Se procura um destino especial na Madeira, onde a natureza se impõe em força e a história se revela em cada pedra, o Curral das Freiras é o sítio certo. O nome pode soar curioso — e até um pouco misterioso —, mas tudo se explica quando se conhece melhor esta pequena aldeia, escondida entre montanhas e fora do alcance do olhar dos invasores que, há séculos, atacavam a ilha.
A primeira imagem que a maioria dos visitantes tem do Curral das Freiras é lá do alto, a partir de miradouros como a Eira do Serrado, a Boca dos Namorados ou o Montado do Paredão.
É neste momento que se percebe a verdadeira singularidade do local: uma aldeia encaixada num vale profundo, protegida por imponentes picos rochosos e rodeada de paisagens quase cinematográficas.
Esta espécie de “cratera” natural foi esculpida ao longo de milhões de anos, com a ajuda da erosão, deslizamentos de terra e até um toque de intervenção humana. O resultado é um cenário que parece retirado de um conto de fadas — mas com um enredo muito real.
Durante os primeiros tempos da colonização da ilha, este vale era utilizado como pastagem. As montanhas formavam um curral natural para o gado — e daí o nome.
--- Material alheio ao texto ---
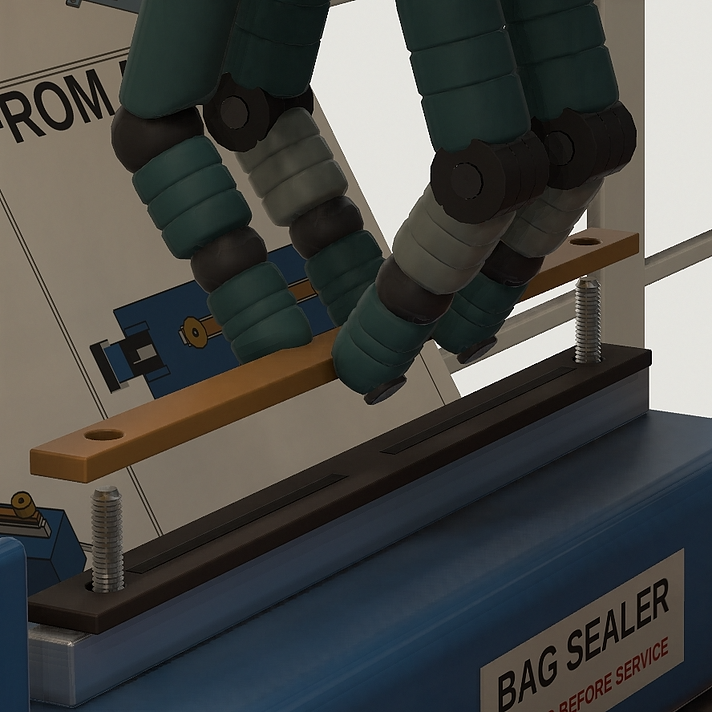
A história ganhou um novo capítulo no século XVI, quando as freiras do Convento de Santa Clara, no Funchal, fugiram para este local durante os ataques dos corsários franceses. Encontraram aqui um esconderijo perfeito, invisível do mar e protegido pelas montanhas. Desde então, ficou conhecido por Curral das Freiras.
Mas a ligação às freiras vai ainda mais longe. Foi também a partir dos cânticos religiosos que, em 1968, os investigadores redescobriram uma ave marinha raríssima — a freira da Madeira — que se pensava estar extinta. O som do animal fazia lembrar aos pastores locais o coro das religiosas que ali viveram. Coincidência ou não, o nome ficou.
Hoje em dia, o Curral das Freiras mantém a ligação às tradições e à vida rural. É comum encontrar pequenos terrenos cultivados, casas dispersas por fajãs com nomes quase poéticos — Fajã dos Cardos, Fajã Escura, Colmeal — e um forte orgulho pela história local.
Um dos momentos altos do ano é a Festa da Castanha, celebrada no início de novembro. Milhares de pessoas sobem à vila para provar iguarias típicas como o licor de castanha, as broas, as sopas, os bolos e até o pão feito com este ingrediente. A festa é um verdadeiro impulso para a economia da freguesia e uma montra dos sabores madeirenses.
Mais recente — e talvez menos conhecida — é a Mostra do Brigalhó, dedicada a um tubérculo endémico da Macaronésia. Requer uma cozedura de 24 horas, o que diz muito sobre os tempos de escassez que marcaram a história da região. A mostra decorre em maio e inclui provas, exposições e várias atividades promovidas pela comunidade.
Para quem gosta de caminhadas, o Curral é também um ponto de partida para percursos pedestres incríveis. O PR2 – Vereda do Urzal é uma das melhores opções. Tem cerca de 10 quilómetros, começa na Fajã dos Cardos e atravessa antigas rotas de ligação entre o sul e o norte da ilha. Outras rotas recomendadas passam pela Boca das Torrinhas, pela Levada do Curral e ainda pelo Pico Ruivo.
Com uma população a rondar os 2000 habitantes e uma área superior a 25 quilómetros quadrados, esta é a maior freguesia do concelho de Câmara de Lobos. E também uma das mais fascinantes. Entre a história, os sabores locais e a beleza natural, o Curral das Freiras é daqueles sítios que não se esquecem.